New York, ianfeltonstudio.com
Ian Felton is one of that rare breed who seem to emerge from design school fully formed and ready to take on the world, so assured and sophisticated was his debut, which launched at Michael Bargo’s gallery this fall (an imprimatur of cool if we’ve ever seen one). In reality, Felton spent more than a year just thinking about and researching his Kosa collection before starting work on it, imbuing each beautiful piece with a clear sense of narrative and history. 

What is American design to you, and what excites you about it?

I think what’s so exciting about American design is that we’re still such a young/diverse culture comparatively speaking. I hate to be cliché, but there’s such a melting pot of cultures and backgrounds, in New York especially. Albeit, we’re a capitalist economy so creation is driven by need, trend, and demand, but there’s such a vast and supportive market for artists and creatives so the burdens for abiding by the rules or cultural/historic normalcies sort of fall away — and people see the truth behind that.
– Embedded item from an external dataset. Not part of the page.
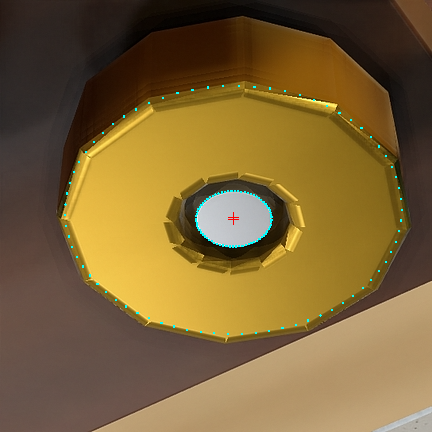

What are your plans and highlights for the upcoming year?

I’ll be presenting all new works at an offsite show during Milan Design week with a small new gallery. Hopefully, I’ll be debuting these works with a new materiality I’ve been developing for the past year or so. Other than that, I have a few small interior design projects actually — one residential apartment in Madrid with my partner in crime Valerie Name (an interior designer) and maybe a few other interiors, and obviously developing more new work!

What inspires or informs your work in general?

This first collection took a lot of reference from Pre-Columbian artifacts, but I think more broadly I’m fascinated with anthropology. I’m quite new ‘to the scene’ I guess you could say but I think I’ll continue to find inspiration in antiquity. As a species, we’ve been so fixated on mass consumption and rapid progression beyond consequence, I think there’s definitely something to be said about looking into the annals of human creation back when we were more connected to environment and storytelling.